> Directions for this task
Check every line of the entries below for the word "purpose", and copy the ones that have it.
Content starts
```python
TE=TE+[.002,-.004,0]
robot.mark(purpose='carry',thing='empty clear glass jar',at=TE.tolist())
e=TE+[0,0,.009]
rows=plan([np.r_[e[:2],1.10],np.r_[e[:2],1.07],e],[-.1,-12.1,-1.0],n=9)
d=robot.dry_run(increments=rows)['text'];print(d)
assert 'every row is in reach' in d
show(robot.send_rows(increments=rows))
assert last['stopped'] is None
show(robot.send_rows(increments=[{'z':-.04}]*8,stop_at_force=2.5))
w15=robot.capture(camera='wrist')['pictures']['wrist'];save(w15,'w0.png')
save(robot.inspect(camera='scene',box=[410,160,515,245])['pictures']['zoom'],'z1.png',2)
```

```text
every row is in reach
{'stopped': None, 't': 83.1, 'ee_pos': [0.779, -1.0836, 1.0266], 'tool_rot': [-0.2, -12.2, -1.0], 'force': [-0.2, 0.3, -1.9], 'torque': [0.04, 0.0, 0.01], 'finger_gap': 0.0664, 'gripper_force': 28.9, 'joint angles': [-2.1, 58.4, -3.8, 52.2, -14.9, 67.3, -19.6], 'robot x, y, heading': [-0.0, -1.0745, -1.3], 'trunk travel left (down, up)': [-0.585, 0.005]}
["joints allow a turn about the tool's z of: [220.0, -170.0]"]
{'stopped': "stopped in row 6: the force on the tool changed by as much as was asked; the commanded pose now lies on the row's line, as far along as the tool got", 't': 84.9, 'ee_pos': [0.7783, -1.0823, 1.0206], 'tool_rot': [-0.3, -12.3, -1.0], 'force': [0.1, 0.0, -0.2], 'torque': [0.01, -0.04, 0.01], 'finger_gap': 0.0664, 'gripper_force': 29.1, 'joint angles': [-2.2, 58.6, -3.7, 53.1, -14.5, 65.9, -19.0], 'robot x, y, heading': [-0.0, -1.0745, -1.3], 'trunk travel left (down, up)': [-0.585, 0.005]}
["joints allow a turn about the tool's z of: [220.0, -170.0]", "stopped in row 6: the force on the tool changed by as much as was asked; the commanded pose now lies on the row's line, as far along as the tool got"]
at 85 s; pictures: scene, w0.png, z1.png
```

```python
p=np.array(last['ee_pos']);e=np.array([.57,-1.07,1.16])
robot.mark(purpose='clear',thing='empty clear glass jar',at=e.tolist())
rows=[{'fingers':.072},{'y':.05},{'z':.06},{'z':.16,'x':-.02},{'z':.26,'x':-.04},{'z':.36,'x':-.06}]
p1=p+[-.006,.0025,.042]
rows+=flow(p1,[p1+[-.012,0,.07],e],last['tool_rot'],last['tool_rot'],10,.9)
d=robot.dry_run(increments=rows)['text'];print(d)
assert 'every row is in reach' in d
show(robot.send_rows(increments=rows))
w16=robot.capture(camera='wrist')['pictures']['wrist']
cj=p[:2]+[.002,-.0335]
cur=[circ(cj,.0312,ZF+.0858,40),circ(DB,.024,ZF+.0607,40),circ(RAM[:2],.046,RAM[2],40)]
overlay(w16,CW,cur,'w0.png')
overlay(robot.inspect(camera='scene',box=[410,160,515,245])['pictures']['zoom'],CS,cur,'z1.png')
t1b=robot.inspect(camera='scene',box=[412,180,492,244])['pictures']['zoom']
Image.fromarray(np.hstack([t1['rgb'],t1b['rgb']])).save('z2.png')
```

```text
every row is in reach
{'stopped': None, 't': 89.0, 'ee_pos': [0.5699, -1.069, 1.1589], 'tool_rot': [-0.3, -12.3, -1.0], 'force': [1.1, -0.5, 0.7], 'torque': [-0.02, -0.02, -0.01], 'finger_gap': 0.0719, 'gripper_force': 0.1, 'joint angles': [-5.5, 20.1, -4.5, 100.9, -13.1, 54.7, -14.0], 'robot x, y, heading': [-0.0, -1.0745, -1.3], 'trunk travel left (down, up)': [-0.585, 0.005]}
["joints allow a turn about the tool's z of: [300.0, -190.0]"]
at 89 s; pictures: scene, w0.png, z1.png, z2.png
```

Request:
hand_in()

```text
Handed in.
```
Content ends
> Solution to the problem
robot.mark(purpose='carry',thing='empty clear glass jar',at=TE.tolist())
robot.mark(purpose='clear',thing='empty clear glass jar',at=e.tolist())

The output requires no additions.